In the medium term, in addition to the medium-term management plan for fiscal 2025–2027 (net sales CAGR of +10–12% and consolidated operating profit CAGR of +15–17%), the Company explicitly indicated in the explanatory materials for the current fiscal year a policy of targeting an “average profit growth rate of 30%” in the next medium-term plan. Of this, around 15% is intended to be generated by the Company’s conventional organic growth, and the remaining 15% by returns on strategic investment in AI robotics and integration synergies. For the cumulative second quarter, the Company explains that the adjusted operating profit growth rate, excluding robotics investment, was 20.3% YoY, which it views as a preparatory stage toward 30% growth.

Positive factors are (1) progress for both net sales and profits that is slightly ahead of the plan as of the second quarter, (2) the potential for strengthening AI capabilities and creating new businesses through the establishment of the AI Technical Sector, and (3) a stable dividend policy, including the introduction of an interim dividend. Negative factors are (1) continuity of KPIs on a consolidated basis will be temporarily impaired due to the shift to non-consolidated reporting, (2) the schedule for monetizing investment in AI robotics is still only disclosed in a range format, and (3) external environmental uncertainties, such as U.S. tariff policy. However, the Company explains that it will “continue to expand existing businesses and investment in tandem while assessing the risks” regarding the impact of tariffs and that, at this point, it does not see a need to revise its earnings guidance.

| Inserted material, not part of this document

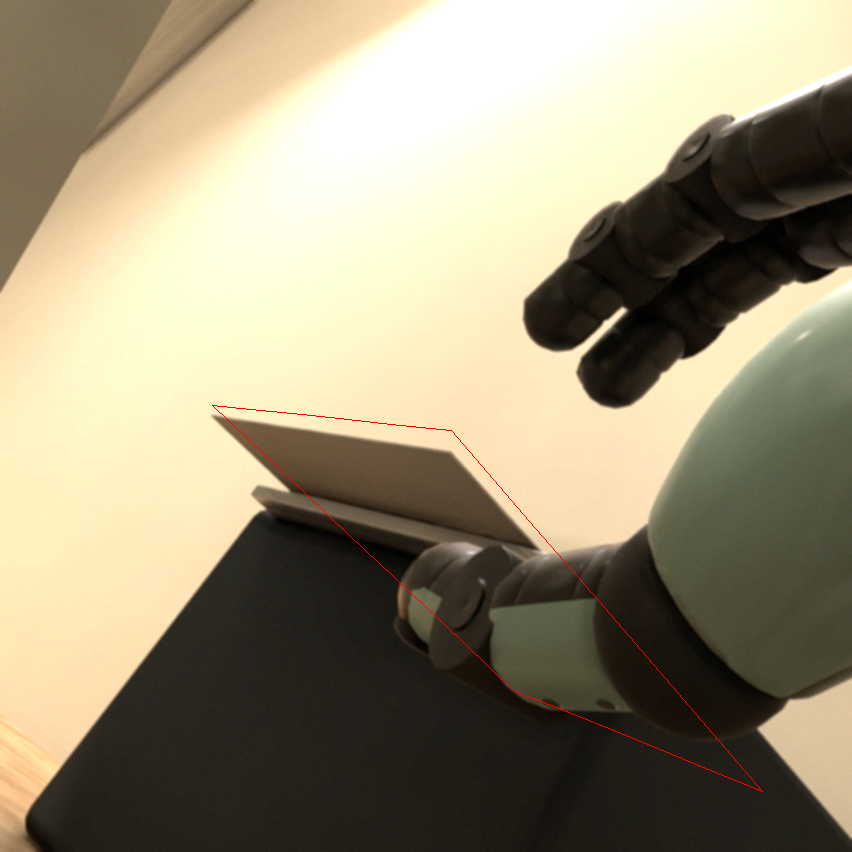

Judging from results through the current fiscal year, downside risk to this fiscal year’s earnings does not appear large; instead, the guidance suggests room for upside. On the other hand, the extent to which the share price will discount in advance the scenario of an average profit growth rate of 30% in the future will, we believe, be heavily influenced by the specific milestones for robotics investment and the degree to which KPIs can be made transparent after the shift to non-consolidated reporting.

◇ Share price trends and future points of focus: A sharp rise of around 1.8x in three months, with a tug-of-war between high valuation and a growth story rich in catalysts

Over the past three months, the Company’s share price has entered a steep uptrend, with both PER and PBR rising to high levels, while a series of news flows has strongly supported the growth story. In the short term, we should monitor overheating in valuation and technical indicators. In contrast, in the medium term, the situation can be organized as a phase of “waiting to buy on dips while searching for a timing to move to overweight.”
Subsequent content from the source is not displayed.